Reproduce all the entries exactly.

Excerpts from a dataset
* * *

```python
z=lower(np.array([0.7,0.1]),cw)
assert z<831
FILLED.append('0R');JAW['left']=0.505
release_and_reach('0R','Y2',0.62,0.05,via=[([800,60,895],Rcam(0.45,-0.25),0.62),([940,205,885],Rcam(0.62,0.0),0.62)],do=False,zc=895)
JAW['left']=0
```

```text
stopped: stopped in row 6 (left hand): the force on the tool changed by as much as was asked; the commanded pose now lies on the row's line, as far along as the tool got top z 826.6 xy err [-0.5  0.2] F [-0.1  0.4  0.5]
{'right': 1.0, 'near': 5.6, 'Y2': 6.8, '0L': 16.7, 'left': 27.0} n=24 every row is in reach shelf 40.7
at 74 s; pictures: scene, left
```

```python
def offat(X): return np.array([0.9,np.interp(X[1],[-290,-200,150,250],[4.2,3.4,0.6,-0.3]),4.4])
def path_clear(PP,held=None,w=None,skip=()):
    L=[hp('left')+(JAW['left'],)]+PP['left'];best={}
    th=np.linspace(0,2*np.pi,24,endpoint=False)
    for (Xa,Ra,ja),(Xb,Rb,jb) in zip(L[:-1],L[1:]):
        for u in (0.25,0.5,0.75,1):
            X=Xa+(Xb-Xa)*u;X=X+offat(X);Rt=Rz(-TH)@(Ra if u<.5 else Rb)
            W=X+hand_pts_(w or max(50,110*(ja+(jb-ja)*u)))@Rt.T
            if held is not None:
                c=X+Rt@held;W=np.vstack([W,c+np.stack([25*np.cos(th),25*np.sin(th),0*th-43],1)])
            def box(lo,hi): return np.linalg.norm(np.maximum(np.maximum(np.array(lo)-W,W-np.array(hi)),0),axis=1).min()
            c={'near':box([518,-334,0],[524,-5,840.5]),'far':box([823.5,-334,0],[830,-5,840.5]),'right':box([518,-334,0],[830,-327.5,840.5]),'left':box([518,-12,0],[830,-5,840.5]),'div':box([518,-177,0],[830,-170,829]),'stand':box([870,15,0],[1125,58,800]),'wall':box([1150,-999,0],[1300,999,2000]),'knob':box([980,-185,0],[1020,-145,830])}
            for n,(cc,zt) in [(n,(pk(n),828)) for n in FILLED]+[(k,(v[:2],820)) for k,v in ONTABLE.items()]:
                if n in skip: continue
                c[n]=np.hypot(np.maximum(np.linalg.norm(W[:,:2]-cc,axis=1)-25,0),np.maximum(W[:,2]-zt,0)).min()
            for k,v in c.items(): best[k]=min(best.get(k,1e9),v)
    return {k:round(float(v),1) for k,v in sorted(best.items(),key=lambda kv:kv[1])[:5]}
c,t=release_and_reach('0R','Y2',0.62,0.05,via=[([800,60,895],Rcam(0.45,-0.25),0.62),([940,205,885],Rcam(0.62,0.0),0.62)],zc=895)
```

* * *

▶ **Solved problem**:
```python
z=lower(np.array([0.7,0.1]),cw)
assert z<831
FILLED.append('0R');JAW['left']=0.505
release_and_reach('0R','Y2',0.62,0.05,via=[([800,60,895],Rcam(0.45,-0.25),0.62),([940,205,885],Rcam(0.62,0.0),0.62)],do=False,zc=895)
JAW['left']=0
```

```text
stopped: stopped in row 6 (left hand): the force on the tool changed by as much as was asked; the commanded pose now lies on the row's line, as far along as the tool got top z 826.6 xy err [-0.5  0.2] F [-0.1  0.4  0.5]
{'right': 1.0, 'near': 5.6, 'Y2': 6.8, '0L': 16.7, 'left': 27.0} n=24 every row is in reach shelf 40.7
at 74 s; pictures: scene, left
```

```python
def offat(X): return np.array([0.9,np.interp(X[1],[-290,-200,150,250],[4.2,3.4,0.6,-0.3]),4.4])
def path_clear(PP,held=None,w=None,skip=()):
    L=[hp('left')+(JAW['left'],)]+PP['left'];best={}
    th=np.linspace(0,2*np.pi,24,endpoint=False)
    for (Xa,Ra,ja),(Xb,Rb,jb) in zip(L[:-1],L[1:]):
        for u in (0.25,0.5,0.75,1):
            X=Xa+(Xb-Xa)*u;X=X+offat(X);Rt=Rz(-TH)@(Ra if u<.5 else Rb)
            W=X+hand_pts_(w or max(50,110*(ja+(jb-ja)*u)))@Rt.T
            if held is not None:
                c=X+Rt@held;W=np.vstack([W,c+np.stack([25*np.cos(th),25*np.sin(th),0*th-43],1)])
            def box(lo,hi): return np.linalg.norm(np.maximum(np.maximum(np.array(lo)-W,W-np.array(hi)),0),axis=1).min()
            c={'near':box([518,-334,0],[524,-5,840.5]),'far':box([823.5,-334,0],[830,-5,840.5]),'right':box([518,-334,0],[830,-327.5,840.5]),'left':box([518,-12,0],[830,-5,840.5]),'div':box([518,-177,0],[830,-170,829]),'stand':box([870,15,0],[1125,58,800]),'wall':box([1150,-999,0],[1300,999,2000]),'knob':box([980,-185,0],[1020,-145,830])}
            for n,(cc,zt) in [(n,(pk(n),828)) for n in FILLED]+[(k,(v[:2],820)) for k,v in ONTABLE.items()]:
                if n in skip: continue
                c[n]=np.hypot(np.maximum(np.linalg.norm(W[:,:2]-cc,axis=1)-25,0),np.maximum(W[:,2]-zt,0)).min()
            for k,v in c.items(): best[k]=min(best.get(k,1e9),v)
    return {k:round(float(v),1) for k,v in sorted(best.items(),key=lambda kv:kv[1])[:5]}
c,t=release_and_reach('0R','Y2',0.62,0.05,via=[([800,60,895],Rcam(0.45,-0.25),0.62),([940,205,885],Rcam(0.62,0.0),0.62)],zc=895)
```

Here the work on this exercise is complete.